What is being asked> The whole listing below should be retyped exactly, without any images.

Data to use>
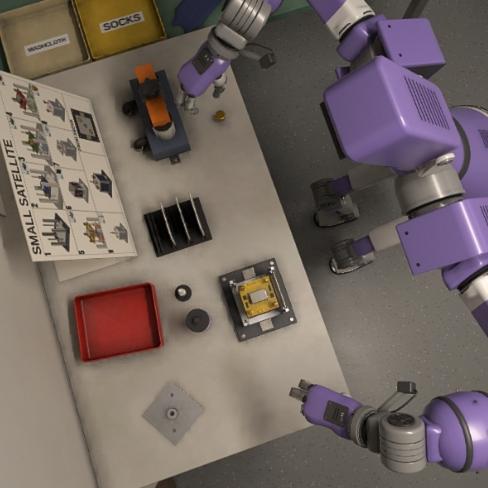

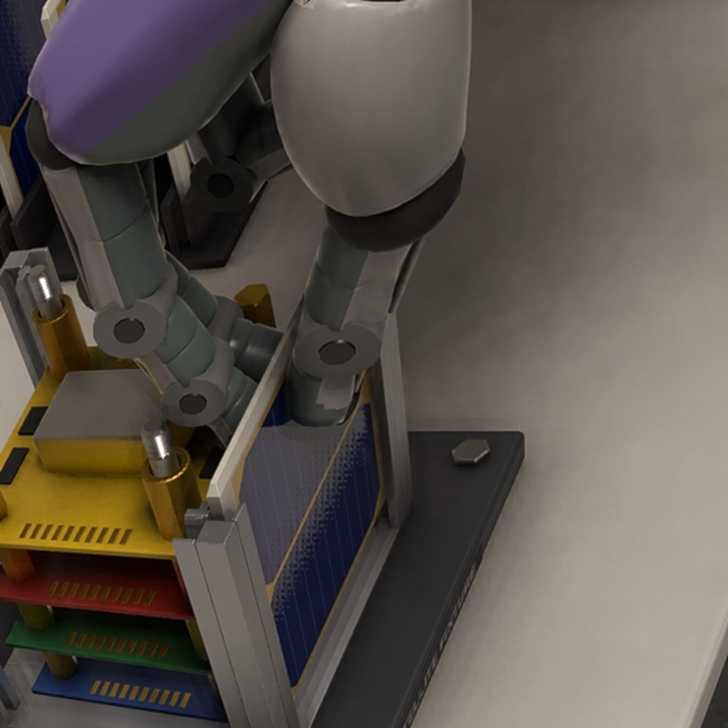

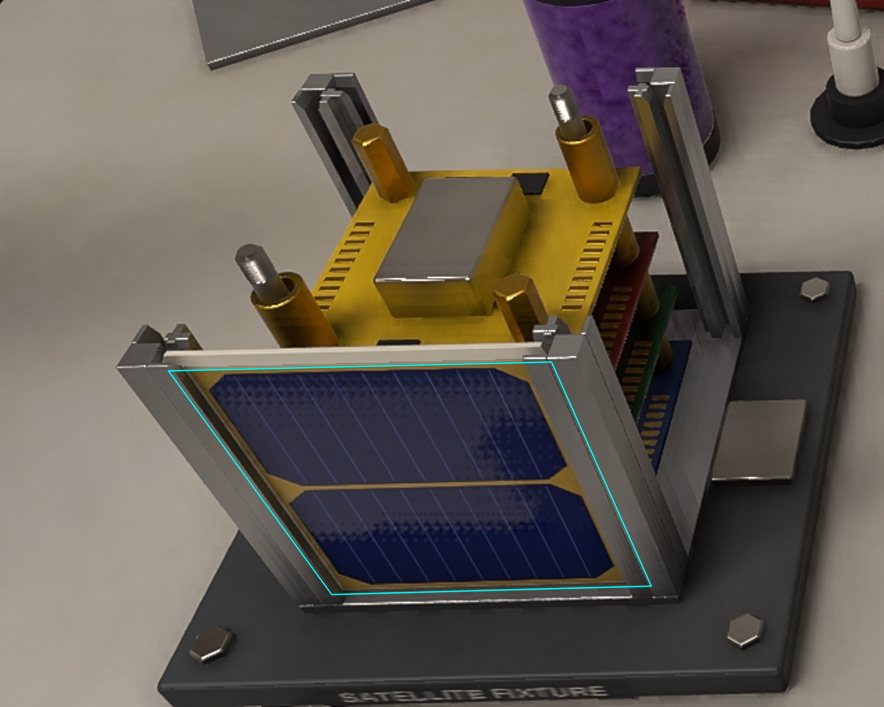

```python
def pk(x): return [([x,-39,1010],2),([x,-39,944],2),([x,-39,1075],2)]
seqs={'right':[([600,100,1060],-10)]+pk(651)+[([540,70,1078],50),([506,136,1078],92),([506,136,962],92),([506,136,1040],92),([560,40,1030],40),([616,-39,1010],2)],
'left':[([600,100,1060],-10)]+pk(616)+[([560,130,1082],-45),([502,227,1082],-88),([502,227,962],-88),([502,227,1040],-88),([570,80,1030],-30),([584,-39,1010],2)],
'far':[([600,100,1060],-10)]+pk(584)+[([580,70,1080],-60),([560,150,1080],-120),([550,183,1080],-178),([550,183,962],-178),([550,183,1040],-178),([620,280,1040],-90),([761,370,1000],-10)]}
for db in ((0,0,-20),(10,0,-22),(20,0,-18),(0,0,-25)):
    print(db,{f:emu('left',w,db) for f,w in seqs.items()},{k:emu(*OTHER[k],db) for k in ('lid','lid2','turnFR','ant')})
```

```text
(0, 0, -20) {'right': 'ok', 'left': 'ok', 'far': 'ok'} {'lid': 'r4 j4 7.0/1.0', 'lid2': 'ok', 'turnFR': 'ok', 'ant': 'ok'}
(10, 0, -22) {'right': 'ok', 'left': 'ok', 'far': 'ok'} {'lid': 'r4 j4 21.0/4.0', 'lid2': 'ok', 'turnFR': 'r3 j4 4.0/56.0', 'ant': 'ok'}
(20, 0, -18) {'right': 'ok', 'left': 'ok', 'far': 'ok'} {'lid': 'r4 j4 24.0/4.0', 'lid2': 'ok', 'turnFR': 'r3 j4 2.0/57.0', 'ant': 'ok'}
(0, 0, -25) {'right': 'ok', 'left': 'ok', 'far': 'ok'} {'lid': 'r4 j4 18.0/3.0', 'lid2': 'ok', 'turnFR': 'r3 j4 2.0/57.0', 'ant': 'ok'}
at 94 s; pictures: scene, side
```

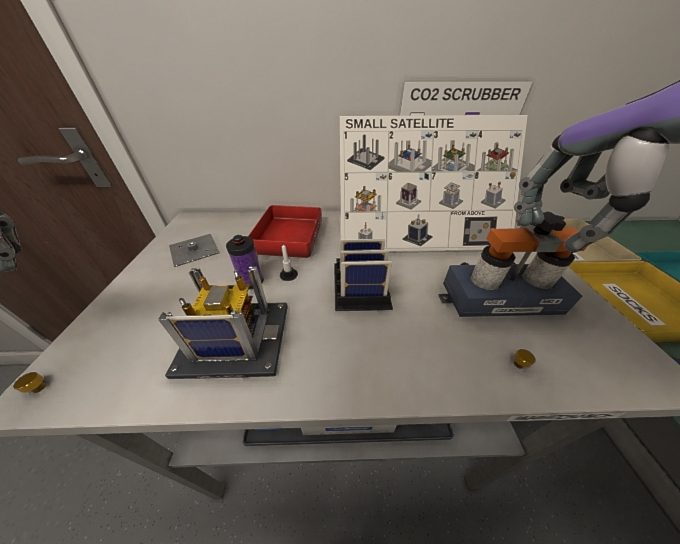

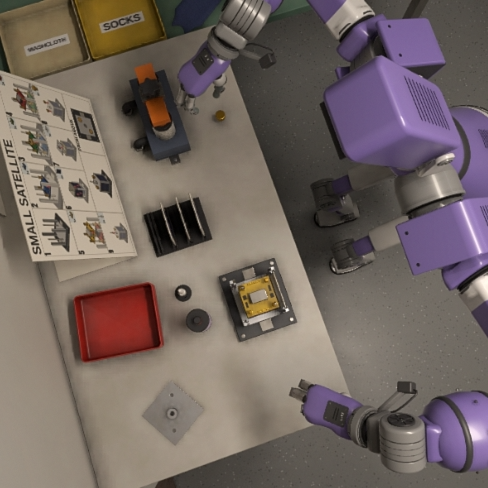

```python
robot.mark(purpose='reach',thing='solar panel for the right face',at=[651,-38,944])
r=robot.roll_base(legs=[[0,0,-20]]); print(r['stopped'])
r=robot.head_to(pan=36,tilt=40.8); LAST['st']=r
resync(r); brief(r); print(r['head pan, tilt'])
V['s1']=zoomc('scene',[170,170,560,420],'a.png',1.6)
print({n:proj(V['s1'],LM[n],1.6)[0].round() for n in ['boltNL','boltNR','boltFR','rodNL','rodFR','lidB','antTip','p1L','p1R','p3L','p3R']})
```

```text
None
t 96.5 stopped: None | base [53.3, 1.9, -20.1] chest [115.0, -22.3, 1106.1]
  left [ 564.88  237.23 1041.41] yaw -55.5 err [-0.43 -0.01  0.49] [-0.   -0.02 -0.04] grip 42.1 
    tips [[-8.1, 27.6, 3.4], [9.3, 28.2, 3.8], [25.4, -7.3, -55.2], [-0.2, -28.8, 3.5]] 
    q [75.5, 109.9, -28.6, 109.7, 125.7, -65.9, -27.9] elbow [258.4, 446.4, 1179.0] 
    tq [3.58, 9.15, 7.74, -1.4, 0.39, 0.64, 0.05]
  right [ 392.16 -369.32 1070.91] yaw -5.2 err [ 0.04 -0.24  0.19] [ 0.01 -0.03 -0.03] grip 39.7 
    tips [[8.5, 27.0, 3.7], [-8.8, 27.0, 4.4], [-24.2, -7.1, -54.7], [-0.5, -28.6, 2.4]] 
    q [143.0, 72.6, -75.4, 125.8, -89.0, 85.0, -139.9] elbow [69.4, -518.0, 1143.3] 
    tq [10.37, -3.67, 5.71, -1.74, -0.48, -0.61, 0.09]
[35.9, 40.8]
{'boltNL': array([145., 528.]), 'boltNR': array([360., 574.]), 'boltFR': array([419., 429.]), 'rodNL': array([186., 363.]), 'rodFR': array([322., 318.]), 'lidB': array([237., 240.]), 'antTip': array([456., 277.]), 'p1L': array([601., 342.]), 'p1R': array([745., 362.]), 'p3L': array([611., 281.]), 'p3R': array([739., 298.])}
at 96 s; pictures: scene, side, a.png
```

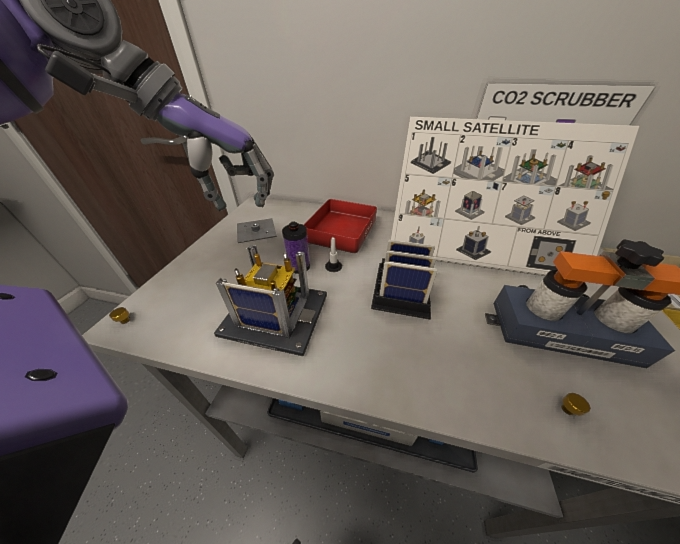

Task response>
```python
def pk(x): return [([x,-39,1010],2),([x,-39,944],2),([x,-39,1075],2)]
seqs={'right':[([600,100,1060],-10)]+pk(651)+[([540,70,1078],50),([506,136,1078],92),([506,136,962],92),([506,136,1040],92),([560,40,1030],40),([616,-39,1010],2)],
'left':[([600,100,1060],-10)]+pk(616)+[([560,130,1082],-45),([502,227,1082],-88),([502,227,962],-88),([502,227,1040],-88),([570,80,1030],-30),([584,-39,1010],2)],
'far':[([600,100,1060],-10)]+pk(584)+[([580,70,1080],-60),([560,150,1080],-120),([550,183,1080],-178),([550,183,962],-178),([550,183,1040],-178),([620,280,1040],-90),([761,370,1000],-10)]}
for db in ((0,0,-20),(10,0,-22),(20,0,-18),(0,0,-25)):
    print(db,{f:emu('left',w,db) for f,w in seqs.items()},{k:emu(*OTHER[k],db) for k in ('lid','lid2','turnFR','ant')})
```

```text
(0, 0, -20) {'right': 'ok', 'left': 'ok', 'far': 'ok'} {'lid': 'r4 j4 7.0/1.0', 'lid2': 'ok', 'turnFR': 'ok', 'ant': 'ok'}
(10, 0, -22) {'right': 'ok', 'left': 'ok', 'far': 'ok'} {'lid': 'r4 j4 21.0/4.0', 'lid2': 'ok', 'turnFR': 'r3 j4 4.0/56.0', 'ant': 'ok'}
(20, 0, -18) {'right': 'ok', 'left': 'ok', 'far': 'ok'} {'lid': 'r4 j4 24.0/4.0', 'lid2': 'ok', 'turnFR': 'r3 j4 2.0/57.0', 'ant': 'ok'}
(0, 0, -25) {'right': 'ok', 'left': 'ok', 'far': 'ok'} {'lid': 'r4 j4 18.0/3.0', 'lid2': 'ok', 'turnFR': 'r3 j4 2.0/57.0', 'ant': 'ok'}
at 94 s; pictures: scene, side
```



```python
robot.mark(purpose='reach',thing='solar panel for the right face',at=[651,-38,944])
r=robot.roll_base(legs=[[0,0,-20]]); print(r['stopped'])
r=robot.head_to(pan=36,tilt=40.8); LAST['st']=r
resync(r); brief(r); print(r['head pan, tilt'])
V['s1']=zoomc('scene',[170,170,560,420],'a.png',1.6)
print({n:proj(V['s1'],LM[n],1.6)[0].round() for n in ['boltNL','boltNR','boltFR','rodNL','rodFR','lidB','antTip','p1L','p1R','p3L','p3R']})
```

```text
None
t 96.5 stopped: None | base [53.3, 1.9, -20.1] chest [115.0, -22.3, 1106.1]
  left [ 564.88  237.23 1041.41] yaw -55.5 err [-0.43 -0.01  0.49] [-0.   -0.02 -0.04] grip 42.1 
    tips [[-8.1, 27.6, 3.4], [9.3, 28.2, 3.8], [25.4, -7.3, -55.2], [-0.2, -28.8, 3.5]] 
    q [75.5, 109.9, -28.6, 109.7, 125.7, -65.9, -27.9] elbow [258.4, 446.4, 1179.0] 
    tq [3.58, 9.15, 7.74, -1.4, 0.39, 0.64, 0.05]
  right [ 392.16 -369.32 1070.91] yaw -5.2 err [ 0.04 -0.24  0.19] [ 0.01 -0.03 -0.03] grip 39.7 
    tips [[8.5, 27.0, 3.7], [-8.8, 27.0, 4.4], [-24.2, -7.1, -54.7], [-0.5, -28.6, 2.4]] 
    q [143.0, 72.6, -75.4, 125.8, -89.0, 85.0, -139.9] elbow [69.4, -518.0, 1143.3] 
    tq [10.37, -3.67, 5.71, -1.74, -0.48, -0.61, 0.09]
[35.9, 40.8]
{'boltNL': array([145., 528.]), 'boltNR': array([360., 574.]), 'boltFR': array([419., 429.]), 'rodNL': array([186., 363.]), 'rodFR': array([322., 318.]), 'lidB': array([237., 240.]), 'antTip': array([456., 277.]), 'p1L': array([601., 342.]), 'p1R': array([745., 362.]), 'p3L': array([611., 281.]), 'p3R': array([739., 298.])}
at 96 s; pictures: scene, side, a.png
```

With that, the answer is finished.